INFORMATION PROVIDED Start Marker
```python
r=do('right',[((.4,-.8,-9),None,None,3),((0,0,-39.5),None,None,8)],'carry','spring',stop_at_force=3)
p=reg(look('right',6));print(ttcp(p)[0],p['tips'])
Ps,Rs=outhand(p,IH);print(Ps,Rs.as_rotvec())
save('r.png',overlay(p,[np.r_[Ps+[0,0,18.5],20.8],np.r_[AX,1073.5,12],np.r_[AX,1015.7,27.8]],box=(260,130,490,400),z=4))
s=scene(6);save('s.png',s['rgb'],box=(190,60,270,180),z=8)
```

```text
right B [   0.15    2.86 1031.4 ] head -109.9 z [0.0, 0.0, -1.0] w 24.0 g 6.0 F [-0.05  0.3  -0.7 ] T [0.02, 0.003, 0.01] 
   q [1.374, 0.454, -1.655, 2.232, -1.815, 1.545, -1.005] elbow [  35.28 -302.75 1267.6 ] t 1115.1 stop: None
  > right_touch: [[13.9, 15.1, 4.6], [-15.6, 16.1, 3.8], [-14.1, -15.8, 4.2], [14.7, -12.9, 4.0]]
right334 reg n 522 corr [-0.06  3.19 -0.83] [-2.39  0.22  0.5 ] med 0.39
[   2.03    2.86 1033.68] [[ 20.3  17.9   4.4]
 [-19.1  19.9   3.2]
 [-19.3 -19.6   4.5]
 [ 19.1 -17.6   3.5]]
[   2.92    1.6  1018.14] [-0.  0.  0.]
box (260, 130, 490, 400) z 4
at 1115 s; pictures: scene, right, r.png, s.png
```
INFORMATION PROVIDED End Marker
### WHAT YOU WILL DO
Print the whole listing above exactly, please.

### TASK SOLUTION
```python
r=do('right',[((.4,-.8,-9),None,None,3),((0,0,-39.5),None,None,8)],'carry','spring',stop_at_force=3)
p=reg(look('right',6));print(ttcp(p)[0],p['tips'])
Ps,Rs=outhand(p,IH);print(Ps,Rs.as_rotvec())
save('r.png',overlay(p,[np.r_[Ps+[0,0,18.5],20.8],np.r_[AX,1073.5,12],np.r_[AX,1015.7,27.8]],box=(260,130,490,400),z=4))
s=scene(6);save('s.png',s['rgb'],box=(190,60,270,180),z=8)
```

```text
right B [   0.15    2.86 1031.4 ] head -109.9 z [0.0, 0.0, -1.0] w 24.0 g 6.0 F [-0.05  0.3  -0.7 ] T [0.02, 0.003, 0.01] 
   q [1.374, 0.454, -1.655, 2.232, -1.815, 1.545, -1.005] elbow [  35.28 -302.75 1267.6 ] t 1115.1 stop: None
  > right_touch: [[13.9, 15.1, 4.6], [-15.6, 16.1, 3.8], [-14.1, -15.8, 4.2], [14.7, -12.9, 4.0]]
right334 reg n 522 corr [-0.06  3.19 -0.83] [-2.39  0.22  0.5 ] med 0.39
[   2.03    2.86 1033.68] [[ 20.3  17.9   4.4]
 [-19.1  19.9   3.2]
 [-19.3 -19.6   4.5]
 [ 19.1 -17.6   3.5]]
[   2.92    1.6  1018.14] [-0.  0.  0.]
box (260, 130, 490, 400) z 4
at 1115 s; pictures: scene, right, r.png, s.png
```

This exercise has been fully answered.